Southern Africa, led by South Africa, has reportedly emerged as the dominant force in intra-African trade, recording US$58.1 billion in exchanges—nearly 30 percent of the continent’s total—despite accounting for just 22 percent of Africa’s population.
According to a market watch report by Access Bank Group, the region’s advantage was driven by advanced infrastructure, such as Durban Port, which handled 2.8 million TEUs annually, and strong industrial capacity.
Southern Africa produces 65 percent of Africa’s vehicles, 40 percent of processed foods, and 35 percent of textiles.
Historical investments, established supply chains, and currency coordination through the Common Monetary Area have also reinforced the region’s leading position.
However, the report warned that this dominance has created dependencies, with countries like Zambia and Botswana relying heavily on South African ports and markets.
Other African regions reportedly continue to lag behind: East Africa generates US$21.4 billion, constrained by instability in Ethiopia and Sudan.
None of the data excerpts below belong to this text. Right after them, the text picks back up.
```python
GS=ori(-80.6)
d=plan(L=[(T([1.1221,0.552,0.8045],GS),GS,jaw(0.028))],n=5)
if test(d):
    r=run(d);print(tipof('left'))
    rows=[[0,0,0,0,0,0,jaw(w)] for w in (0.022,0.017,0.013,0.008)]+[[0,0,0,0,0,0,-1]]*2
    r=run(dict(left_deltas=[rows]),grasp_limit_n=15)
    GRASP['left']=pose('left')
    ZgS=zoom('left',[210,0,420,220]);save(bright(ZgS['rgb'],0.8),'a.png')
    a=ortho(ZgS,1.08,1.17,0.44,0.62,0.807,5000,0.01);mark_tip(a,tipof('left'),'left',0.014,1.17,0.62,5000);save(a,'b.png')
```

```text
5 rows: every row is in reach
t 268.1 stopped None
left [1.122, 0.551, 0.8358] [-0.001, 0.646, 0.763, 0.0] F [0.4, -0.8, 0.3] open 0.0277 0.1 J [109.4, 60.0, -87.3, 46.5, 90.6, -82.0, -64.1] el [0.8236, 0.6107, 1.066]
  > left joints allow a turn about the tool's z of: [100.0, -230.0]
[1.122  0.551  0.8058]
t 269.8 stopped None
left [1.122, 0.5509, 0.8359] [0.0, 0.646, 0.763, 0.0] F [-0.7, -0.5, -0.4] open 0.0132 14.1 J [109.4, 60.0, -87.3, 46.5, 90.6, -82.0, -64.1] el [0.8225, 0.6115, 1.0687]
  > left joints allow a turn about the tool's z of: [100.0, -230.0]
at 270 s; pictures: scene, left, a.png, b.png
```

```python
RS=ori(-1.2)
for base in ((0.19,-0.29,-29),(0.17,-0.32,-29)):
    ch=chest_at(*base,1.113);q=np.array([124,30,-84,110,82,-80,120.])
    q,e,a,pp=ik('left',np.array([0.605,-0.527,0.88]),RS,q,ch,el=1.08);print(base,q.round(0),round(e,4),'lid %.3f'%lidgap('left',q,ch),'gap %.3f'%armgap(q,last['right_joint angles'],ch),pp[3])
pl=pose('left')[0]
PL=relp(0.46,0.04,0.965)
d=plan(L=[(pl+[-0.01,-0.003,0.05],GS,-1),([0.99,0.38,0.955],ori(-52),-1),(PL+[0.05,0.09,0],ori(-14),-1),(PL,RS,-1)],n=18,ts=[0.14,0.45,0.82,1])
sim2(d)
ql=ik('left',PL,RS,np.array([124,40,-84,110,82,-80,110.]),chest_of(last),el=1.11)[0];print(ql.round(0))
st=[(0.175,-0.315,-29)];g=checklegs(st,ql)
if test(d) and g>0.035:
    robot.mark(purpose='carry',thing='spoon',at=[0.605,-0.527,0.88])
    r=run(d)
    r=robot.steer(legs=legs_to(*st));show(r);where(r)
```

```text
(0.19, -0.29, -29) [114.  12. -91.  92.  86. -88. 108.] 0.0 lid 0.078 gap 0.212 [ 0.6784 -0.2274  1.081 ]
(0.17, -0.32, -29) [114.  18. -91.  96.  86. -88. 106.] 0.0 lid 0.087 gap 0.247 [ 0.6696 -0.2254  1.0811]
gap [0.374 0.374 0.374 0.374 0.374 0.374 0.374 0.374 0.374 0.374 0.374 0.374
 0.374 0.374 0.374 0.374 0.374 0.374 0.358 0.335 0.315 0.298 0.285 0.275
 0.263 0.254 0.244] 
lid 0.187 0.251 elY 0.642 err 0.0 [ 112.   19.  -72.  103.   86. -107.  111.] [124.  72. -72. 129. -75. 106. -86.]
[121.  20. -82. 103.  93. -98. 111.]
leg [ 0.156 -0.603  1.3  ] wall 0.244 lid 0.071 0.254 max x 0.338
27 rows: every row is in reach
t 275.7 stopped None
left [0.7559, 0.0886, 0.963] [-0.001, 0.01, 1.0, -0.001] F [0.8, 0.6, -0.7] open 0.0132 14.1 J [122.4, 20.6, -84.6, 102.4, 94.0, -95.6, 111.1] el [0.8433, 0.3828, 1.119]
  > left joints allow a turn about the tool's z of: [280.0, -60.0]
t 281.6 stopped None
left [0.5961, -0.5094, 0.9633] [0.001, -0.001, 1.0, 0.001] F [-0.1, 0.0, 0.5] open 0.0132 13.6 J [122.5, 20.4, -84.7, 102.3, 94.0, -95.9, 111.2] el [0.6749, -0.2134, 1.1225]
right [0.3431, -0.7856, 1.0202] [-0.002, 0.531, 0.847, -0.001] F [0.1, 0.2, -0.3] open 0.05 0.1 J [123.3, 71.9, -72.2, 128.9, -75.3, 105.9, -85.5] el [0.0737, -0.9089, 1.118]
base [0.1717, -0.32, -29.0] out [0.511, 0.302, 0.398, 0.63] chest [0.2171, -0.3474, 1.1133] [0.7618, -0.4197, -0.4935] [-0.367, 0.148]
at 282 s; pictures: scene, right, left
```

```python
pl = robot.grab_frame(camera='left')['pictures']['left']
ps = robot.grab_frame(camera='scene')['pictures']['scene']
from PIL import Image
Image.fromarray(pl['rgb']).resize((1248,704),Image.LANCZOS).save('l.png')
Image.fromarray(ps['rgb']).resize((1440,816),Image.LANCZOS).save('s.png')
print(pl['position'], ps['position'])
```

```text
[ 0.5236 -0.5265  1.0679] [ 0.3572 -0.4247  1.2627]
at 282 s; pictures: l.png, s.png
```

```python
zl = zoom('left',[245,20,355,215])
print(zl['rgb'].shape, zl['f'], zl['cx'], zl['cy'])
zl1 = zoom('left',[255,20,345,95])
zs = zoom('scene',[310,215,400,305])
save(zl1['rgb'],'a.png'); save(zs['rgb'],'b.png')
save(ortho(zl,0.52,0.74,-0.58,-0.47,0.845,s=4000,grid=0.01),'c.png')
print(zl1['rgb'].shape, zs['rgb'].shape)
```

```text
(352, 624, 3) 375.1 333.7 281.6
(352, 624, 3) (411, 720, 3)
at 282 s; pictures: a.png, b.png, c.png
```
West Africa, despite Nigeria’s size, records only US$18.7 billion due to political and currency challenges.
Central Africa trails at US$12.3 billion, hampered by poor infrastructure and commodity dependence.
“Southern Africa’s dominance raises concerns about unbalanced growth, potentially skewing benefits under the African Continental Free Trade Area (AfCFTA),” the report noted.
Efforts to bridge these gaps include infrastructure investments from the African Development Bank, China’s Belt and Road Initiative, and regional development banks.